Spring is hopefully just around the corner and so is a great prompt to introduce Horticultural Therapy to Hay Farm. We have such a beautiful setting here, with 12 acres of farm land, so it is perfect for those who feel that this therapy might help them.
Horticultural Therapy is an active process which engages individuals to connect with nature as a way of healing themselves. It is the use of gardening as a client-centred therapeutic tool to promote physical, cognitive, emotional and spiritual well-being.
Throughout time, gardens have always been revered as a place of tranquility and peace and also considered as aesthetic expressions of beauty through art and nature. Just as we feel refreshed when walking through a forest or a field of flowers and experience a sense of joy when spring blooms, it is not hard to imagine how helping things grow and transforming an empty pot, field or land to a place of beauty can be very rewarding.
Among the many listed benefits of Horticultural Therapy such as enhancing positive mental attitude, reducing stress, alleviating depression, enhancing self-confidence, promoting gratification, developing cognitive skills and improving decision making, you are sure to discover your own unique benefits.

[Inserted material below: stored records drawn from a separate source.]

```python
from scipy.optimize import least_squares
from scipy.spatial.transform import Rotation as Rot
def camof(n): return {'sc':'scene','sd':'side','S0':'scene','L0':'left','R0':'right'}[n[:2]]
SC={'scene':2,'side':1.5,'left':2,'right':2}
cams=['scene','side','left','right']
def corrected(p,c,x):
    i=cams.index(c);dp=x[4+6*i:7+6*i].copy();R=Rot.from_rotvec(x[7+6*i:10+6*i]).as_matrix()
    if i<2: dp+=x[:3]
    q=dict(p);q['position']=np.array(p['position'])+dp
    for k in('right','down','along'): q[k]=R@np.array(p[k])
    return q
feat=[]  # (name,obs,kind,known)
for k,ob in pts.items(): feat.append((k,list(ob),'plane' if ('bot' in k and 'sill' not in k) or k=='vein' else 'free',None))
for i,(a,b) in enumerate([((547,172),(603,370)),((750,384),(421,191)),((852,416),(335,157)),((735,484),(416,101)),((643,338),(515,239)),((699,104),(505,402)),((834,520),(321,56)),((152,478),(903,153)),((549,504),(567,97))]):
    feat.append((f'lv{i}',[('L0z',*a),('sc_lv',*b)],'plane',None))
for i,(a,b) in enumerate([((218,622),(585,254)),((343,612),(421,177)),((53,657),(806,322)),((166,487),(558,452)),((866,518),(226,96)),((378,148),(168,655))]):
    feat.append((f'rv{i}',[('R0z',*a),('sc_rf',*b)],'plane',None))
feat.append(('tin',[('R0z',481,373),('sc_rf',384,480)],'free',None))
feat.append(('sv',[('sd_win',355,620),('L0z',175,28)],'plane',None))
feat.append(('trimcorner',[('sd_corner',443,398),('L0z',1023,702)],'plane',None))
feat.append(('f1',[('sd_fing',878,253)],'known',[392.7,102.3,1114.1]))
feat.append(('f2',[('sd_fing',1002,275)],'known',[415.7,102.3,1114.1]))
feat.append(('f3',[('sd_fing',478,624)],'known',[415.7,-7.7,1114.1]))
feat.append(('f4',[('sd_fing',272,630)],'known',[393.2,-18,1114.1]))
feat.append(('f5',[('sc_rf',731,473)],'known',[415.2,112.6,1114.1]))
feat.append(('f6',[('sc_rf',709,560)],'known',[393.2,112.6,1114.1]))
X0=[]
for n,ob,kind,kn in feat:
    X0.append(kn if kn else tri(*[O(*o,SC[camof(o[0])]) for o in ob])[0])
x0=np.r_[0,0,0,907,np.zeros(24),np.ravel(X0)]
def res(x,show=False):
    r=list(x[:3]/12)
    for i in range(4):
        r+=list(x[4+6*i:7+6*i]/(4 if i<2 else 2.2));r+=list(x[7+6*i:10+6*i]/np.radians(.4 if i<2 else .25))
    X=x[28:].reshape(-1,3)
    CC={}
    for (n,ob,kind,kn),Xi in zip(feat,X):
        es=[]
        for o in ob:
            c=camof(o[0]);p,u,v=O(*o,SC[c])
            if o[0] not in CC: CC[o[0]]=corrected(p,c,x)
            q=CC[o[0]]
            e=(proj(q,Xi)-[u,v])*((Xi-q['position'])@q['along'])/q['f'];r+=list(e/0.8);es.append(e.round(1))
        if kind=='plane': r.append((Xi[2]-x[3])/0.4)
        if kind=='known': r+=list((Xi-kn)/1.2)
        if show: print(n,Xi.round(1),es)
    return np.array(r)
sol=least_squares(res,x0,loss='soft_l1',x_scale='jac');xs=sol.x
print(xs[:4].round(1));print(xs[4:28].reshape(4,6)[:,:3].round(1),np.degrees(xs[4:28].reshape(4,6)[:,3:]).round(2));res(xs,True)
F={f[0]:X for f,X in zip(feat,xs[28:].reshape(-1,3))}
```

Thrive is a national charity in the UK that is established to promote the use of horticulture and champion its benefits as a therapeutic method. Should you like to find out more information on this alternative therapy method, I particularly recommend their PDF article on the mood-boosting power of gardening which you can download here. Thrive also offers advice and practical solutions for individuals with varying abilities and interests.
Horticultural Therapy probably has more of a footing in long term care facilities and hospitals where people are likely to be staying for extended periods but even in a few short weeks that people stay with us there are plenty of projects they can experience.
This type of therapy is so flexible that there is an opportunity for everyone to express their creativity, try new things, and derive a sense of fulfillment and belonging. We are trying to offer short and long term projects from seeing seedlings grow quickly or flowers come out and bloom in propagation boxes on the window sills, through to longer term projects of growing organic vegetables and maturing particular flowers or plants.
In these later cases, clearly they are going to take a long time to develop so we have come up with the idea of passing on the plants when someone leaves. Each plant has a label stick with the first name of the patient who plants it and then each subsequent owner writes their name below. This way, anyone in the programme can have a mixture of new quick growing plants and also plants that they pass along to others. It can be a particularly special experience to former patients who can drop by for a visit and reflect on how far they have come along and grown since they first came.
When I was recovering from a terrible depressive episode I found making things and growing things particularly helpful. It was as if, with all the turmoil going on in my head, at least there was some difference I could see that I had made on this earth from one day to the next. Feeling so unstable, it was good to get back to some basics.
On the gardening staff we have the expert assistance of David Prime, here proudly showing us some of the newly planted vegetables in our wonderful greenhouse. We look forward to posting new updates as the plants grow.